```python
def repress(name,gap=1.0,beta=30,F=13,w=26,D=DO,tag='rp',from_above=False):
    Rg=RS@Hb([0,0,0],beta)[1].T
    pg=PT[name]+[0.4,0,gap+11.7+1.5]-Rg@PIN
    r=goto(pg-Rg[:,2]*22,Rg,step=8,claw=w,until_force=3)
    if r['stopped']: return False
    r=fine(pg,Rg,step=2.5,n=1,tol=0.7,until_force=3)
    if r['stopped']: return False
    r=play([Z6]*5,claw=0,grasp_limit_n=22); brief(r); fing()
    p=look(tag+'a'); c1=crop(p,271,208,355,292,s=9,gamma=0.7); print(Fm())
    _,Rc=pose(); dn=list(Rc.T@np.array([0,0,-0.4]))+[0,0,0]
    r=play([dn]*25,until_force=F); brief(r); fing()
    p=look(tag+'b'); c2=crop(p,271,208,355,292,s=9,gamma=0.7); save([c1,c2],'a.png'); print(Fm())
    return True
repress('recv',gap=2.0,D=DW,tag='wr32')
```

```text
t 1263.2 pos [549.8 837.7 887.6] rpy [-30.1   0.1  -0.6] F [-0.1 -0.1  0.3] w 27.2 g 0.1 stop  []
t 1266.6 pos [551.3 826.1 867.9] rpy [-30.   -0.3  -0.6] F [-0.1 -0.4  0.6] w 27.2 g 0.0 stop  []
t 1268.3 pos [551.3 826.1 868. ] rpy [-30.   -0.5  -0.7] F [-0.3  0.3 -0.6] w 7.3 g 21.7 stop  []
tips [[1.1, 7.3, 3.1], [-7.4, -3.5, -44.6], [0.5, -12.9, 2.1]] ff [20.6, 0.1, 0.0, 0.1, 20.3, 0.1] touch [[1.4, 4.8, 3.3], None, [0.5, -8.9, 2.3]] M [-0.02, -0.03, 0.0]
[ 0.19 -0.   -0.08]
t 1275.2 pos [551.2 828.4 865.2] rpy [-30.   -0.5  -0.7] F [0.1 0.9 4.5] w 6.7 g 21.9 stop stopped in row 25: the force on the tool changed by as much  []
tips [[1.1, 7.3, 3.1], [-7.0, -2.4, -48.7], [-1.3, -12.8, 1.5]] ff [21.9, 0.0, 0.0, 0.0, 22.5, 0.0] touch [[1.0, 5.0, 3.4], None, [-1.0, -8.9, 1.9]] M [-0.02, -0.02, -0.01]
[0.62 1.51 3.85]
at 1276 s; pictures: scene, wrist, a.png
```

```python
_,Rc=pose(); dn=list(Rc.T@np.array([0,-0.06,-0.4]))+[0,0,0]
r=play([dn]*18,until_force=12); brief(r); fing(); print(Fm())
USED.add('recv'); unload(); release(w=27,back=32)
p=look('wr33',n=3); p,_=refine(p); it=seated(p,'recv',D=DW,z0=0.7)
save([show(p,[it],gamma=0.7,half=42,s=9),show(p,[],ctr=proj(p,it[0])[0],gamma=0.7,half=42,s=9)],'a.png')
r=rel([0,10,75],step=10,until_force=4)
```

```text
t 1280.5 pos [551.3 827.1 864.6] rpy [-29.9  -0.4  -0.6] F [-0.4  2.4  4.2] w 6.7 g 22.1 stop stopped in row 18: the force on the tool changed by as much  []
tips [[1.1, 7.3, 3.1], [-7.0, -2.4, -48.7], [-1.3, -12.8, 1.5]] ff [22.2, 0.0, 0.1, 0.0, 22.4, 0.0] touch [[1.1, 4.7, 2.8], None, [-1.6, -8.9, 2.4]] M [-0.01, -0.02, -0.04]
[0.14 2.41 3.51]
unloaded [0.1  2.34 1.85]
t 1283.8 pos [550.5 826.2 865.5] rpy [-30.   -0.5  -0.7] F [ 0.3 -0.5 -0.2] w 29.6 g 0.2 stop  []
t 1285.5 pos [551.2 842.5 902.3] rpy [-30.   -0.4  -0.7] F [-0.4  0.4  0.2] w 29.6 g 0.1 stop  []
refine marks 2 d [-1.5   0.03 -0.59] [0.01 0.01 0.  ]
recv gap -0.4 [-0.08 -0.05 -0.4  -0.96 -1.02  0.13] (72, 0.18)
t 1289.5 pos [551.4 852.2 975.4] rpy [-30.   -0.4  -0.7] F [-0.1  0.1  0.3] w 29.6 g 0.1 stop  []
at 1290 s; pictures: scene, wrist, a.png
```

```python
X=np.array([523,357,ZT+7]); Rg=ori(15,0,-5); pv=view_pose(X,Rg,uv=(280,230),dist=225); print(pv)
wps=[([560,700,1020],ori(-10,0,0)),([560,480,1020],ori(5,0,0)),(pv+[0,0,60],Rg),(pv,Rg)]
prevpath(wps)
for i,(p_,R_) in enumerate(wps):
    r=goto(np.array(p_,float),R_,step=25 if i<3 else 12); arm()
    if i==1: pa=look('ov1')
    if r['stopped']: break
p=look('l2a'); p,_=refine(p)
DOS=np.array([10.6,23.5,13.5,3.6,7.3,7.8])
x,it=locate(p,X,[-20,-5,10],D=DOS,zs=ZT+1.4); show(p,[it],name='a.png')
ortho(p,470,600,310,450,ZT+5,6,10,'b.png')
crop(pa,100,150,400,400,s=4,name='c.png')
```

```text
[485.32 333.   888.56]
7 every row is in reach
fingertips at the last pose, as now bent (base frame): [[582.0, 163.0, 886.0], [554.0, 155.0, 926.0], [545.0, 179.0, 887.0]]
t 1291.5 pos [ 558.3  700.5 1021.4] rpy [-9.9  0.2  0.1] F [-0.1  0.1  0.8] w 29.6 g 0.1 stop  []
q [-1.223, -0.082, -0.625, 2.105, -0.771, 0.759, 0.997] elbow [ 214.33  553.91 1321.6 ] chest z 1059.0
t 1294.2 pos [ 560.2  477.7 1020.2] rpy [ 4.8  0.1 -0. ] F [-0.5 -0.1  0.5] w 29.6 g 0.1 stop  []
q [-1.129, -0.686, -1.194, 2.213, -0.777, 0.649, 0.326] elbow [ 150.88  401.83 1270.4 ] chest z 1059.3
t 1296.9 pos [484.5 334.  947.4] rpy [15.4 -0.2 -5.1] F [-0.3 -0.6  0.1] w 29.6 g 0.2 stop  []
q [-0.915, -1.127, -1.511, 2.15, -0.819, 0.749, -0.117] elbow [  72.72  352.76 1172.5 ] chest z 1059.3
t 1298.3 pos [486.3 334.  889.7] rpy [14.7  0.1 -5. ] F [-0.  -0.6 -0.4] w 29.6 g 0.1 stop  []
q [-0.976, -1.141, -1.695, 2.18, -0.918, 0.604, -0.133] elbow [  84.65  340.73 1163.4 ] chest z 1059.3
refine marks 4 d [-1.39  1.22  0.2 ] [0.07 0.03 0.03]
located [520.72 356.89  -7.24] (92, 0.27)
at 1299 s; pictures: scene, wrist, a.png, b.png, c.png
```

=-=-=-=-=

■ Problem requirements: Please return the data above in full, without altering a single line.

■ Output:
```python
def repress(name,gap=1.0,beta=30,F=13,w=26,D=DO,tag='rp',from_above=False):
    Rg=RS@Hb([0,0,0],beta)[1].T
    pg=PT[name]+[0.4,0,gap+11.7+1.5]-Rg@PIN
    r=goto(pg-Rg[:,2]*22,Rg,step=8,claw=w,until_force=3)
    if r['stopped']: return False
    r=fine(pg,Rg,step=2.5,n=1,tol=0.7,until_force=3)
    if r['stopped']: return False
    r=play([Z6]*5,claw=0,grasp_limit_n=22); brief(r); fing()
    p=look(tag+'a'); c1=crop(p,271,208,355,292,s=9,gamma=0.7); print(Fm())
    _,Rc=pose(); dn=list(Rc.T@np.array([0,0,-0.4]))+[0,0,0]
    r=play([dn]*25,until_force=F); brief(r); fing()
    p=look(tag+'b'); c2=crop(p,271,208,355,292,s=9,gamma=0.7); save([c1,c2],'a.png'); print(Fm())
    return True
repress('recv',gap=2.0,D=DW,tag='wr32')
```

```text
t 1263.2 pos [549.8 837.7 887.6] rpy [-30.1   0.1  -0.6] F [-0.1 -0.1  0.3] w 27.2 g 0.1 stop  []
t 1266.6 pos [551.3 826.1 867.9] rpy [-30.   -0.3  -0.6] F [-0.1 -0.4  0.6] w 27.2 g 0.0 stop  []
t 1268.3 pos [551.3 826.1 868. ] rpy [-30.   -0.5  -0.7] F [-0.3  0.3 -0.6] w 7.3 g 21.7 stop  []
tips [[1.1, 7.3, 3.1], [-7.4, -3.5, -44.6], [0.5, -12.9, 2.1]] ff [20.6, 0.1, 0.0, 0.1, 20.3, 0.1] touch [[1.4, 4.8, 3.3], None, [0.5, -8.9, 2.3]] M [-0.02, -0.03, 0.0]
[ 0.19 -0.   -0.08]
t 1275.2 pos [551.2 828.4 865.2] rpy [-30.   -0.5  -0.7] F [0.1 0.9 4.5] w 6.7 g 21.9 stop stopped in row 25: the force on the tool changed by as much  []
tips [[1.1, 7.3, 3.1], [-7.0, -2.4, -48.7], [-1.3, -12.8, 1.5]] ff [21.9, 0.0, 0.0, 0.0, 22.5, 0.0] touch [[1.0, 5.0, 3.4], None, [-1.0, -8.9, 1.9]] M [-0.02, -0.02, -0.01]
[0.62 1.51 3.85]
at 1276 s; pictures: scene, wrist, a.png
```

```python
_,Rc=pose(); dn=list(Rc.T@np.array([0,-0.06,-0.4]))+[0,0,0]
r=play([dn]*18,until_force=12); brief(r); fing(); print(Fm())
USED.add('recv'); unload(); release(w=27,back=32)
p=look('wr33',n=3); p,_=refine(p); it=seated(p,'recv',D=DW,z0=0.7)
save([show(p,[it],gamma=0.7,half=42,s=9),show(p,[],ctr=proj(p,it[0])[0],gamma=0.7,half=42,s=9)],'a.png')
r=rel([0,10,75],step=10,until_force=4)
```

```text
t 1280.5 pos [551.3 827.1 864.6] rpy [-29.9  -0.4  -0.6] F [-0.4  2.4  4.2] w 6.7 g 22.1 stop stopped in row 18: the force on the tool changed by as much  []
tips [[1.1, 7.3, 3.1], [-7.0, -2.4, -48.7], [-1.3, -12.8, 1.5]] ff [22.2, 0.0, 0.1, 0.0, 22.4, 0.0] touch [[1.1, 4.7, 2.8], None, [-1.6, -8.9, 2.4]] M [-0.01, -0.02, -0.04]
[0.14 2.41 3.51]
unloaded [0.1  2.34 1.85]
t 1283.8 pos [550.5 826.2 865.5] rpy [-30.   -0.5  -0.7] F [ 0.3 -0.5 -0.2] w 29.6 g 0.2 stop  []
t 1285.5 pos [551.2 842.5 902.3] rpy [-30.   -0.4  -0.7] F [-0.4  0.4  0.2] w 29.6 g 0.1 stop  []
refine marks 2 d [-1.5   0.03 -0.59] [0.01 0.01 0.  ]
recv gap -0.4 [-0.08 -0.05 -0.4  -0.96 -1.02  0.13] (72, 0.18)
t 1289.5 pos [551.4 852.2 975.4] rpy [-30.   -0.4  -0.7] F [-0.1  0.1  0.3] w 29.6 g 0.1 stop  []
at 1290 s; pictures: scene, wrist, a.png
```

```python
X=np.array([523,357,ZT+7]); Rg=ori(15,0,-5); pv=view_pose(X,Rg,uv=(280,230),dist=225); print(pv)
wps=[([560,700,1020],ori(-10,0,0)),([560,480,1020],ori(5,0,0)),(pv+[0,0,60],Rg),(pv,Rg)]
prevpath(wps)
for i,(p_,R_) in enumerate(wps):
    r=goto(np.array(p_,float),R_,step=25 if i<3 else 12); arm()
    if i==1: pa=look('ov1')
    if r['stopped']: break
p=look('l2a'); p,_=refine(p)
DOS=np.array([10.6,23.5,13.5,3.6,7.3,7.8])
x,it=locate(p,X,[-20,-5,10],D=DOS,zs=ZT+1.4); show(p,[it],name='a.png')
ortho(p,470,600,310,450,ZT+5,6,10,'b.png')
crop(pa,100,150,400,400,s=4,name='c.png')
```

```text
[485.32 333.   888.56]
7 every row is in reach
fingertips at the last pose, as now bent (base frame): [[582.0, 163.0, 886.0], [554.0, 155.0, 926.0], [545.0, 179.0, 887.0]]
t 1291.5 pos [ 558.3  700.5 1021.4] rpy [-9.9  0.2  0.1] F [-0.1  0.1  0.8] w 29.6 g 0.1 stop  []
q [-1.223, -0.082, -0.625, 2.105, -0.771, 0.759, 0.997] elbow [ 214.33  553.91 1321.6 ] chest z 1059.0
t 1294.2 pos [ 560.2  477.7 1020.2] rpy [ 4.8  0.1 -0. ] F [-0.5 -0.1  0.5] w 29.6 g 0.1 stop  []
q [-1.129, -0.686, -1.194, 2.213, -0.777, 0.649, 0.326] elbow [ 150.88  401.83 1270.4 ] chest z 1059.3
t 1296.9 pos [484.5 334.  947.4] rpy [15.4 -0.2 -5.1] F [-0.3 -0.6  0.1] w 29.6 g 0.2 stop  []
q [-0.915, -1.127, -1.511, 2.15, -0.819, 0.749, -0.117] elbow [  72.72  352.76 1172.5 ] chest z 1059.3
t 1298.3 pos [486.3 334.  889.7] rpy [14.7  0.1 -5. ] F [-0.  -0.6 -0.4] w 29.6 g 0.1 stop  []
q [-0.976, -1.141, -1.695, 2.18, -0.918, 0.604, -0.133] elbow [  84.65  340.73 1163.4 ] chest z 1059.3
refine marks 4 d [-1.39  1.22  0.2 ] [0.07 0.03 0.03]
located [520.72 356.89  -7.24] (92, 0.27)
at 1299 s; pictures: scene, wrist, a.png, b.png, c.png
```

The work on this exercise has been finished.